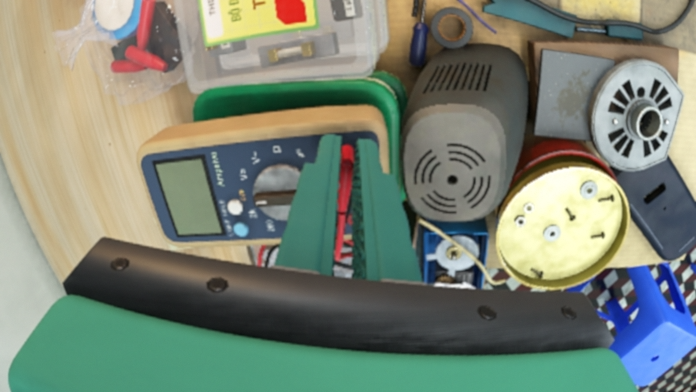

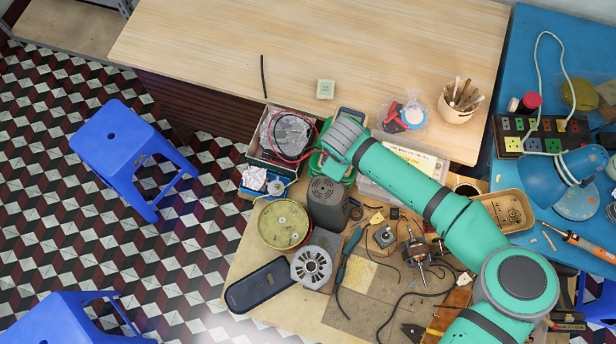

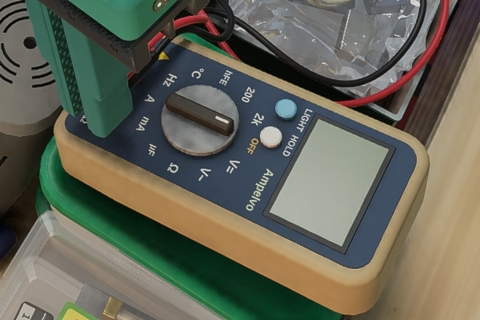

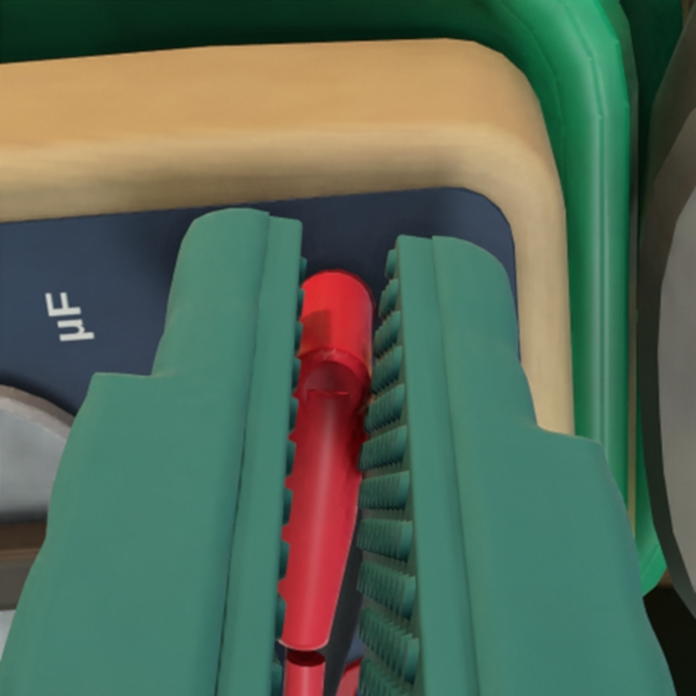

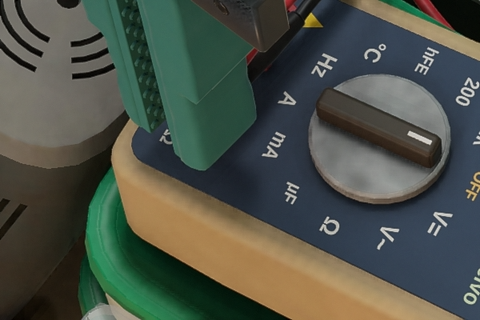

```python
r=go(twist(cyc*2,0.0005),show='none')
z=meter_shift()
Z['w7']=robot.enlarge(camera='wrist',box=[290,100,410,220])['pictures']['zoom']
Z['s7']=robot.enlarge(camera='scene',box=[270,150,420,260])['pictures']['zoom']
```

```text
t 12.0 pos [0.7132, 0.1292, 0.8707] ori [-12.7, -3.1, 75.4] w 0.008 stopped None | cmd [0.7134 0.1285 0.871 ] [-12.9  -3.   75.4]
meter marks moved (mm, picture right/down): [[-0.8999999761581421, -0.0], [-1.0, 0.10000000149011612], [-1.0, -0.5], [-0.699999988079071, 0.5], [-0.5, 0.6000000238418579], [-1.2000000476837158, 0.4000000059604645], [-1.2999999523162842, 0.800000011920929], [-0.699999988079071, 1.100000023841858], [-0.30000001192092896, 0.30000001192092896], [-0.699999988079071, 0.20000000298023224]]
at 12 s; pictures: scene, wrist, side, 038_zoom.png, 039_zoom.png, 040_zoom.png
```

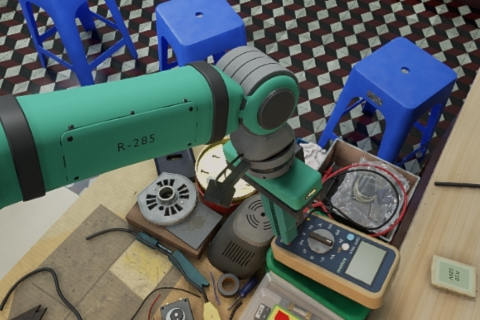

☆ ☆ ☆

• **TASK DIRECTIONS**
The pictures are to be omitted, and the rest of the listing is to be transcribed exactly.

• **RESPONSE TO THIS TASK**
```python
r=go(twist(cyc*2,0.0005),show='none')
z=meter_shift()
Z['w7']=robot.enlarge(camera='wrist',box=[290,100,410,220])['pictures']['zoom']
Z['s7']=robot.enlarge(camera='scene',box=[270,150,420,260])['pictures']['zoom']
```

```text
t 12.0 pos [0.7132, 0.1292, 0.8707] ori [-12.7, -3.1, 75.4] w 0.008 stopped None | cmd [0.7134 0.1285 0.871 ] [-12.9  -3.   75.4]
meter marks moved (mm, picture right/down): [[-0.8999999761581421, -0.0], [-1.0, 0.10000000149011612], [-1.0, -0.5], [-0.699999988079071, 0.5], [-0.5, 0.6000000238418579], [-1.2000000476837158, 0.4000000059604645], [-1.2999999523162842, 0.800000011920929], [-0.699999988079071, 1.100000023841858], [-0.30000001192092896, 0.30000001192092896], [-0.699999988079071, 0.20000000298023224]]
at 12 s; pictures: scene, wrist, side, 038_zoom.png, 039_zoom.png, 040_zoom.png
```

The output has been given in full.